A luta pela terra é a luta pela vida: o extermínio de palestinos é a versão médio-oriental da necropolítica que no Brasil mata negros e indígenas. Entrevista especial com Bruno Huberman

Para o professor e pesquisador de origem judaica, o assassinato de povos nativos – palestinos ou indígenas – busca desenraizar as pessoas de seu locais e, com isso, facilitar a acumulação de terras pelos colonizadores

Arte: Marcelo Zanotti | IHU

Por: IHU e Baleia Comunicação | 15 Agosto 2024

Há um ator central na guerra empreendida por Israel contra o território palestino e alhures: o capitalismo de acumulação. Há algo que está em jogo no conflito, mas que é pouco explorado, que é, precisamente, a questão dos assentamentos de colonos israelenses em territórios antes ocupados pela população palestina, criando enclaves desta população dentro da área controlada politicamente pelos sionistas. Qualquer ameaça a este projeto, de várias décadas, acende-se a luz vermelha e um novo massacre palestino é colocado em marcha, como ocorreu diversas vezes desde a segunda metade do século XX.

“Como se controla uma população ingovernável? Por meio do extermínio. E, dentro das condições culturais, econômicas e políticas em que o mundo se encontra, isso tem sido permitido e normalizado”, pondera o professor e pesquisador Bruno Huberman, em entrevista por telefone ao Instituto Humanitas Unisinos – IHU. “Patrick Wolfe colocou que a característica central que distinguiria o colonialismo de exploração do colonialismo de povoamento seria a lógica de eliminação. Ou seja, aqui o colonialismo seria voltado para a eliminação do nativo. Essa eliminação do nativo para a destruição da nação e da soberania nativa sobre o território seria para desenraizá-lo do território e facilitar a acumulação de território pelos colonos. Uma eliminação que não seria somente por morte, mas também expulsão, assimilação que destrói identidade”, complementa.

No Brasil nada disso é novidade. O extermínio de populações indígenas empreendido pelo agronegócio em nosso país é algo que, também, remonta a décadas. Some-se a isso o extermínio urbano da população negra. “Tem várias formas que une os brasileiros e palestinos, os povos colonizados no Brasil. Uma forma, óbvio, é o genocídio. Povos negros e indígenas são alvos de genocídio há séculos no Brasil e o genocídio contra os palestinos denota de como a morte sistêmica, o assassinato sistêmico necropolítico é uma característica desses processos coloniais”, explica Huberman. “Também a expropriação de terras, a luta por terra e moradia. O Movimento dos Trabalhadores Rurais Sem Terra – MST, historicamente, é solidário e aliado da causa palestina porque a causa palestina é uma causa de luta por terra, alimentação, soberania e autodeterminação, que são questões muito caras ao Movimento dos Trabalhadores Sem Terra e ao Movimento dos Trabalhadores Sem Teto – MTST em ambientes urbanos”, ressalta.
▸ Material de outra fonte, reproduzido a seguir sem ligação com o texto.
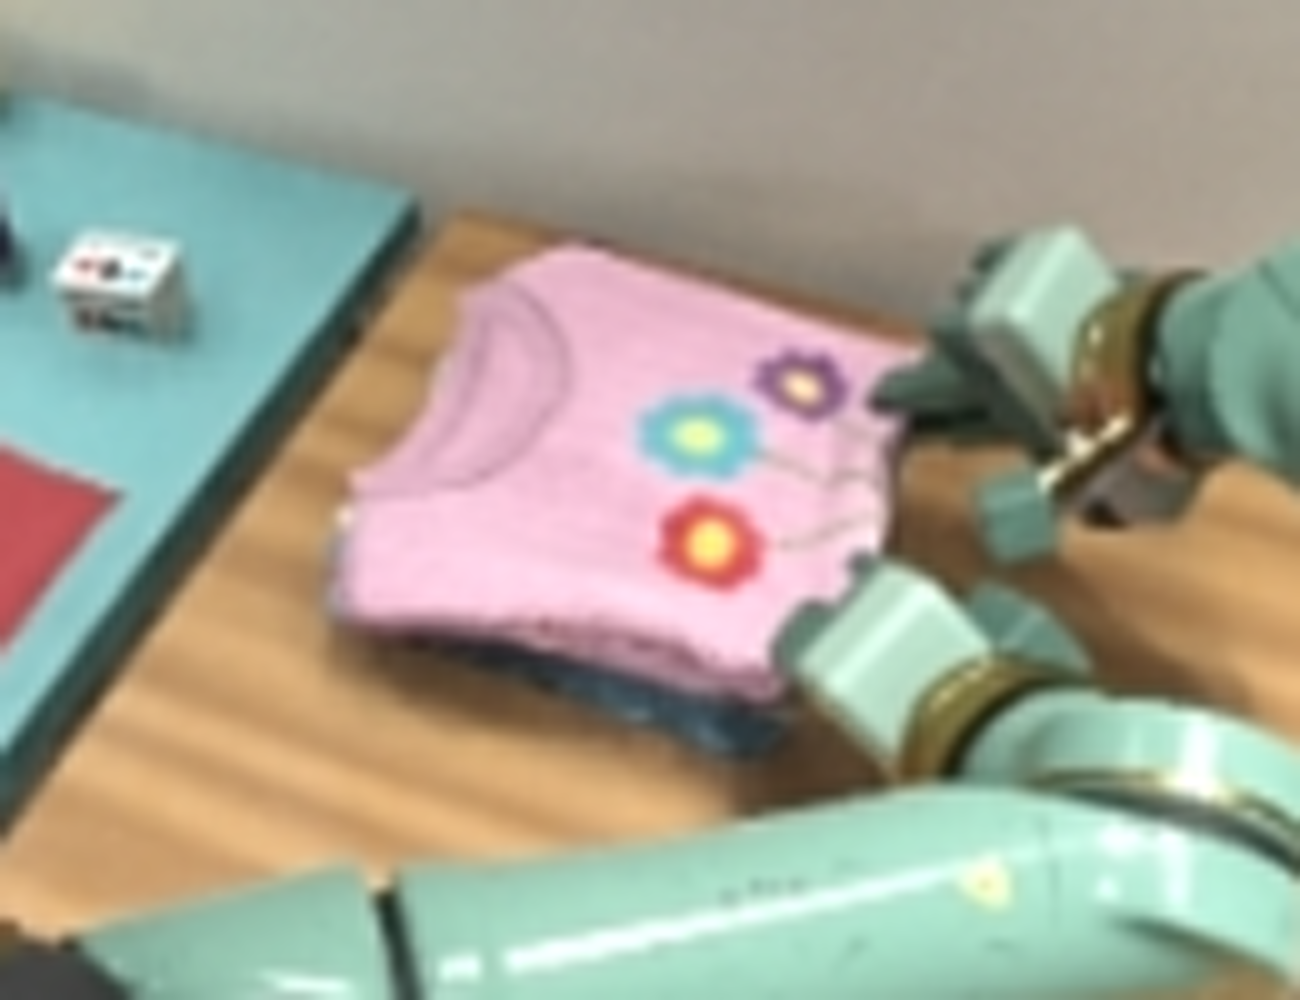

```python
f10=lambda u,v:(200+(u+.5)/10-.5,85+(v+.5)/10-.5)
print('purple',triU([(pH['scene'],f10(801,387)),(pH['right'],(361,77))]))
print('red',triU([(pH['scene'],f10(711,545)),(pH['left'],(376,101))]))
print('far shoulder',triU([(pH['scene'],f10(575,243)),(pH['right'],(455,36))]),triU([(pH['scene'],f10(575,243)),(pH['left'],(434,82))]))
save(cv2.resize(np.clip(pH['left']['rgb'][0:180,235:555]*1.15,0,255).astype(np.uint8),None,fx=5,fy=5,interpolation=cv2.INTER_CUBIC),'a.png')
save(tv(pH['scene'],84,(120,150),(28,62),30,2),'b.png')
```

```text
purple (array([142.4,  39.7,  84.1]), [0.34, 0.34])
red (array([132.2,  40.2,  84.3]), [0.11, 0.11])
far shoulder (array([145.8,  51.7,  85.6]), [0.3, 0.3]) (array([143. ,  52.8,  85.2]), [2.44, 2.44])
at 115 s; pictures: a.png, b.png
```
Bruno Huberman (Foto: Reprodução | X)

Bruno Huberman é judeu e professor do curso de Relações Internacionais da Pontifícia Universidade Católica de São Paulo – PUC-SP. Vice-líder do Grupo de Estudos sobre Conflitos Internacionais (GECI/PUC-SP) e pesquisador do Instituto Nacional de Estudos de Ciência e Tecnologia para o estudo dos Estados Unidos (INCT-Ineu). Doutor em Relações Internacionais pelo PPG San Tiago Dantas (Unesp, Unicamp, PUC-SP) com a tese A colonização neoliberal de Jerusalém após Oslo: desenvolvimento, pacificação e resistência em Palestina/Israel. Foi pesquisador visitante no departamento de Development Studies da School of Oriental and African Studies, University of London (2018-2019) com Bolsa do Programa PDSE/Capes. É mestre em Relações Internacionais também pelo PPGRI San Tiago Dantas e bacharel em Comunicação Social/Jornalismo pela PUC-SP.

Huberman lançou, em 2023, o livro Colonização neoliberal de Jerusalém (Educ, 2023), a partir de sua tese doutoral.

Confira a entrevista.

IHU – Estamos há dois meses de complementar um ano da invasão israelense à Faixa de Gaza. A guerra soma mais de 40 mil mortos palestinos. Diante deste cenário, estamos em que fase do conflito?
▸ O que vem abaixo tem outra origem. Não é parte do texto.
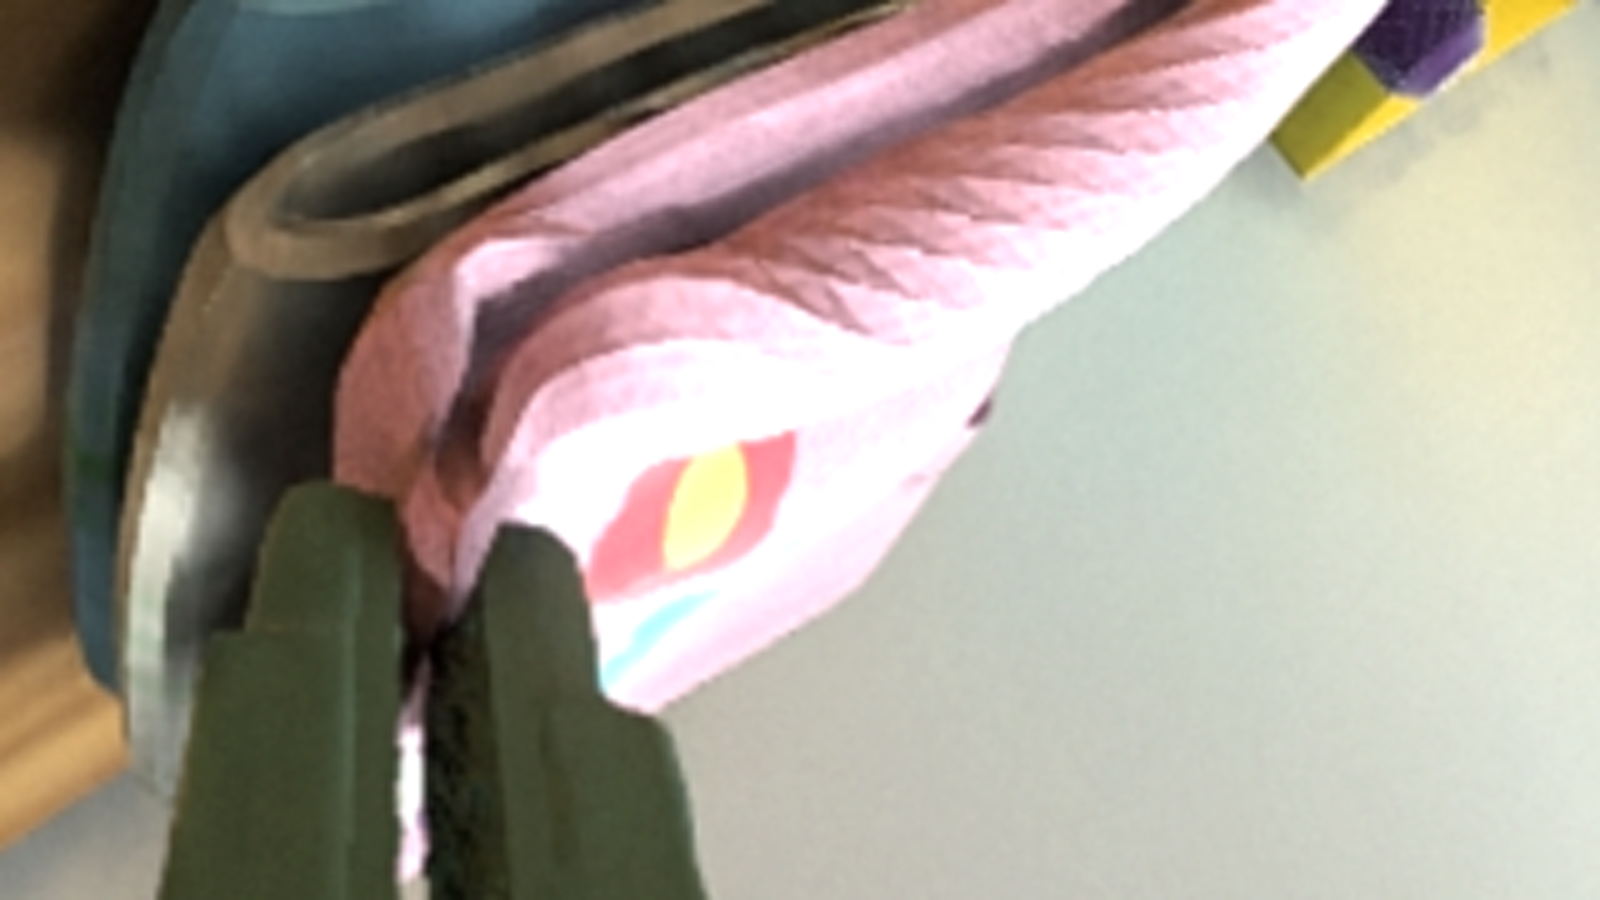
Bruno Huberman – A fase do conflito que estamos é da normalização de um genocídio, porque as agressões continuam. Um dia temos notícias de 30 mortes aqui, 50 mortes ali e 80 mortes acolá, isso tudo profundamente normalizado. E, passando para uma extensão mais regionalizada, como vemos a partir das agressões que Israel tem feito contra o Hezbollah no Líbano, contra o Irã nesse ataque que matou o chefe do bureau político do Hamas, [Ismail] Haniyeh. O que vemos é um escalonamento, uma profunda normalização.

IHU – Em seus textos, artigos e entrevistas, o senhor fala sobre o “genocídio palestino”. O que caracteriza essa estratégia e qual projeto de poder a mobiliza?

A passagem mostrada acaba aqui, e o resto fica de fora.